Thursday was Chris’ birthday (Happy Birthday, baby!). The kids wanted to take him out to a movie for his birthday, since he rarely (if ever) goes to a proper theater to see a movie (he always waits for Blockbuster or Netflix). So, we pre-bought tickets for The DaVinci Code and slipped them in his birthday card.
We were both a little skeptical because of the poor reviews it had received from Cannes, and various other places – but we went with open minds because we both loved the book so much. You gotta figure – a Ron Howard film starring Tom Hanks, how bad can it be, really?
I do have to say that it wasn’t Hanks’ BEST work, by far – but it was not the absolute flop I’d heard about in the reviews, either. Chris and I both enjoyed the film. The kids enjoyed the film, too – – though they complained about it being a little too long for their tastes…but in the ends, they each found it both an interesting story, and movie worth sitting through – and for teenagers? That’s saying a lot.
Maybe because we had read the book prior to seeing the movie – we both felt that the movie didn’t give you the same edge-of-your-seat-o-wow-what-happens-next-can’t-put-it-down kind of feeling that the book did, but it was a good movie, nonetheless – and well worth the money spent on the tickets and overpriced, kind of stale, lukewarm popcorn.
We were both really impressed with how faithful the film was to the book – in that regard, we weren’t disappointed in any sense.
The performance by Tom Hanks? So-so. Really, I was somewhat disappointed with his performance and felt he could have done so much more (I’m still imagining Nicolas Cage in that role vis-Ã -vis National Treasure) – and I found absolutely zero on-screen chemistry between Hanks and his young co-star, Audrey Tautou.
My favorite character in the movie was Ian McKellen as Sir Leigh Teabing. He did a really phenomenal job as the grail-obsessed historian turned bad guy. I don’t think I’ve ever been disappointed with a McKellen performance, however – so maybe I’m a little biased.
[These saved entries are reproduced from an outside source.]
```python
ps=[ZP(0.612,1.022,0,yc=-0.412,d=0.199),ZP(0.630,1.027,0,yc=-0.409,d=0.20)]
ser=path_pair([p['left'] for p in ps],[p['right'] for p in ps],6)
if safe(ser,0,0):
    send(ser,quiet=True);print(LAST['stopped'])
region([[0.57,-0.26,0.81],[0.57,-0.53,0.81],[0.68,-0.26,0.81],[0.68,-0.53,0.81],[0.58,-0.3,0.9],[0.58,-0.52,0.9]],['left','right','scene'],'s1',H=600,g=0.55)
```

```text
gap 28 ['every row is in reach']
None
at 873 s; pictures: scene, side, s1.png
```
To cast a Latin-speaking, self-flagellating, monk-hooded, freaky-eyed albino psycho, Paul Bettany is clearly your man for the job.
That much aside, when you have a plot line like The DaVinci Code – I imagine the grandiose ideas, concepts and incredible amounts of history, questionable history and back stories – character development would be somewhat difficult.
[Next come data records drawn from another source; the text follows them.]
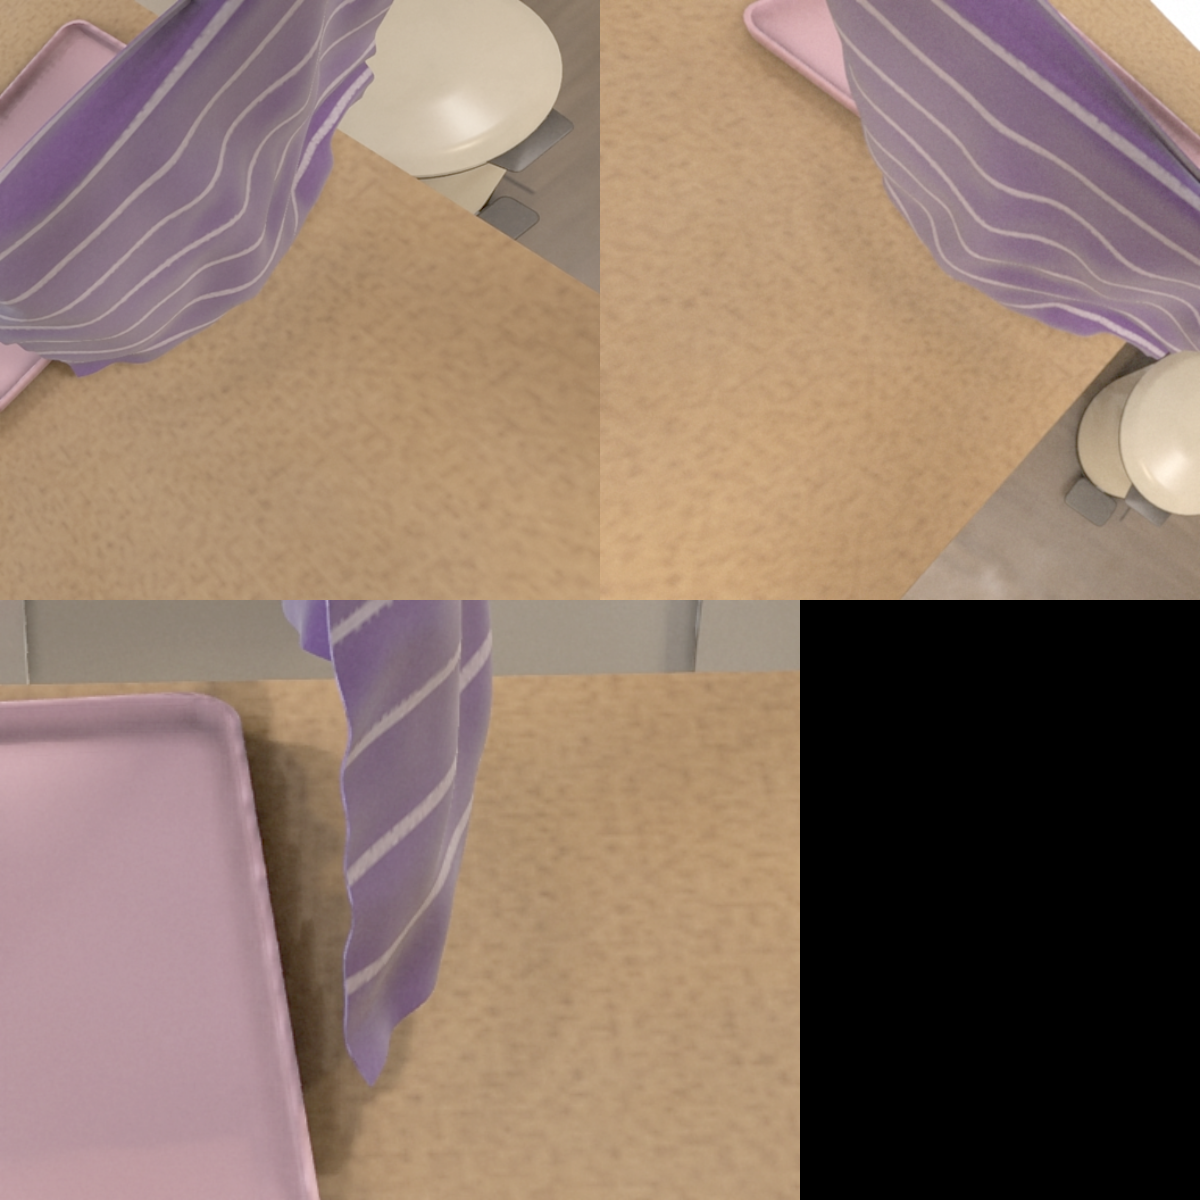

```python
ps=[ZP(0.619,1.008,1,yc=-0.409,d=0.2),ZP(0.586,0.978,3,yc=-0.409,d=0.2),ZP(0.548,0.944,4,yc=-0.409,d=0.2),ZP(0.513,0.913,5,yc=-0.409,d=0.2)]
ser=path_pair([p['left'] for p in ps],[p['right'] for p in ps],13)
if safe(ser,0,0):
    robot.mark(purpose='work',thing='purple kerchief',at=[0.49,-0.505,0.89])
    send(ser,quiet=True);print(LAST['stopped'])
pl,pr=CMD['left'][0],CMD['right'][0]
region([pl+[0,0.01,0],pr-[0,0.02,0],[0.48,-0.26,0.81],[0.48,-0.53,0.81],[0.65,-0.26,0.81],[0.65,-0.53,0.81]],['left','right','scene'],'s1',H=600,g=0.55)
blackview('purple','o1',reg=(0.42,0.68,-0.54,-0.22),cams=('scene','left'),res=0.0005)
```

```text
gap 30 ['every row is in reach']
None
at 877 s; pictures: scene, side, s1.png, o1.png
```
I can see why it has Catholics in an uproar, however. From a religious point of view – it is quite a blasphemous story if, indeed, your faith and belief system lie within the confines of the Holy Bible.
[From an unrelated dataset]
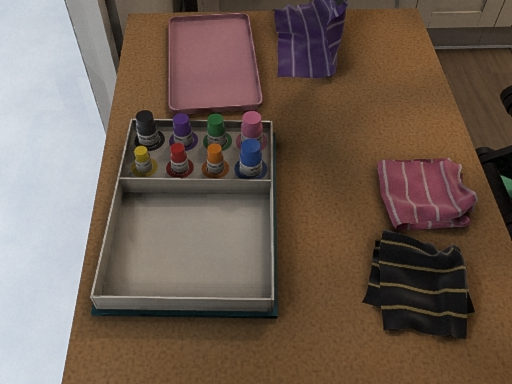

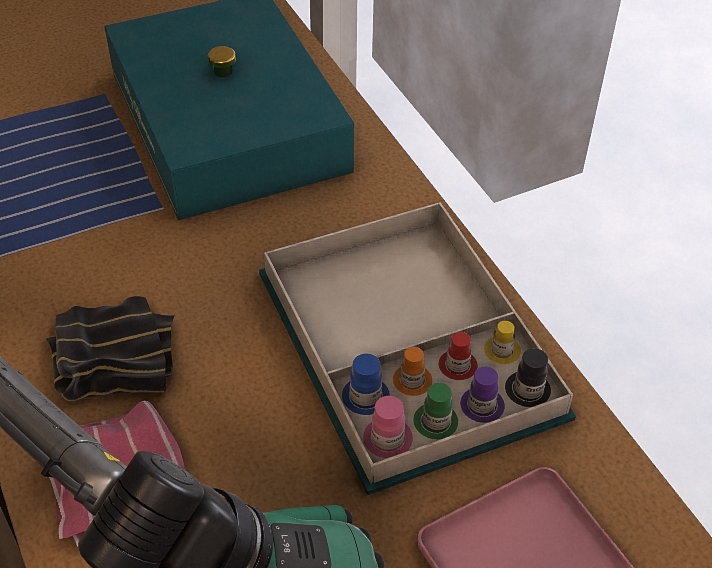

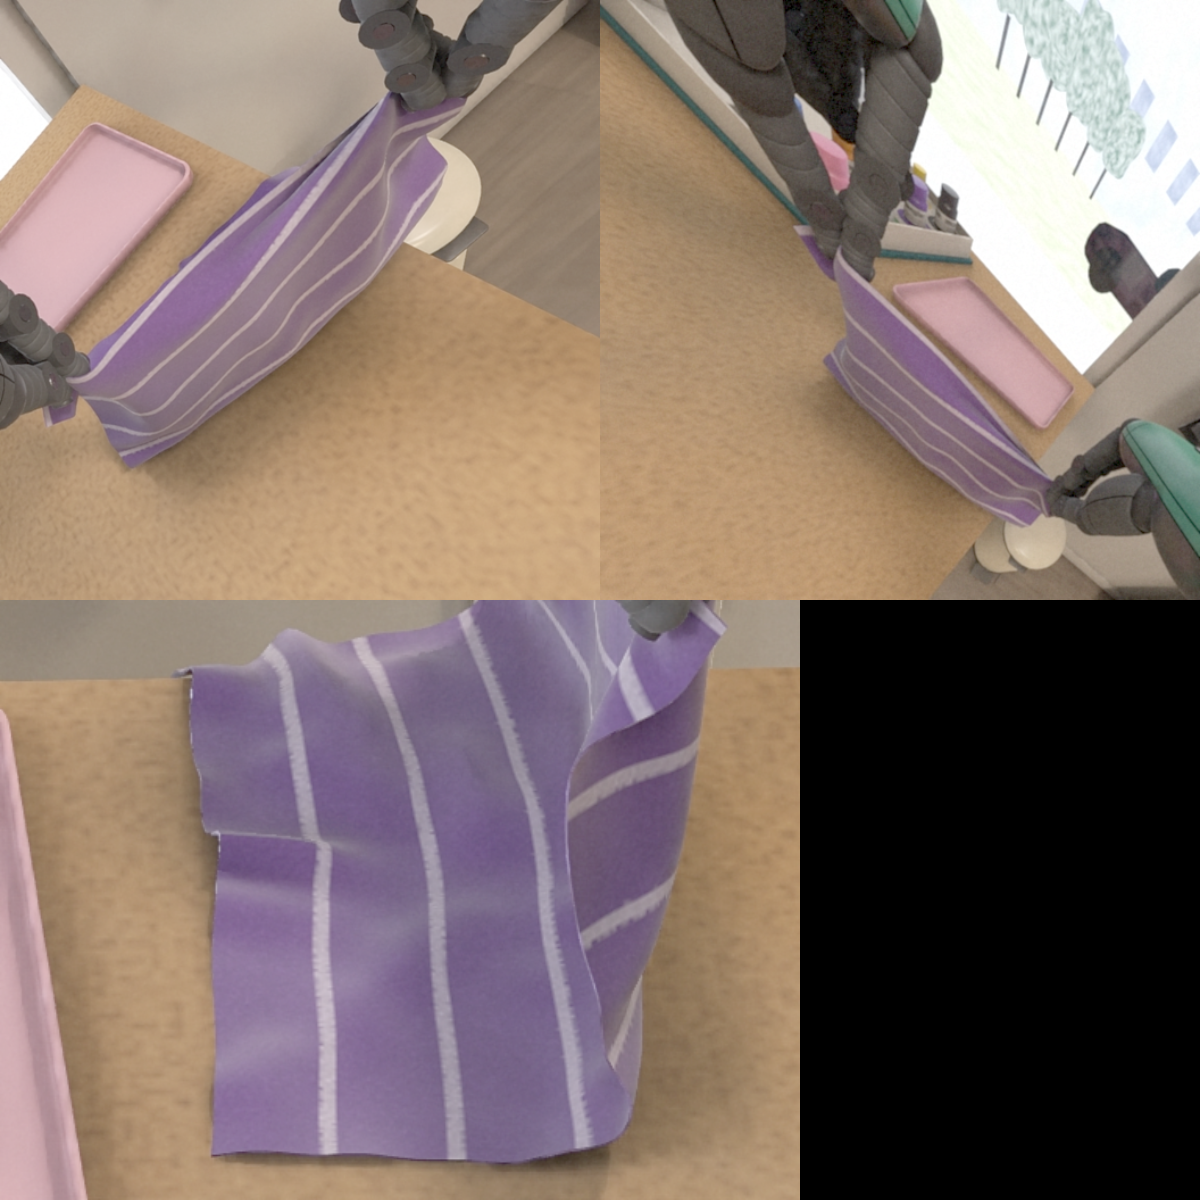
But – there were no riots, protests, flag burnings or be-headings over the movie – so kudos to that group for not going the way of the Mohammad Cartoon dissenters. The Catholic Church, and Christians from all over the globe, let their views be heard and known in a humane, dignified and rational manner.
All in all, the movie is really nothing to get your shorts in a bundle over. It’s a work of fiction that was an incredibly gripping and thought provoking story in a book – – and a lukewarm rendition done in film.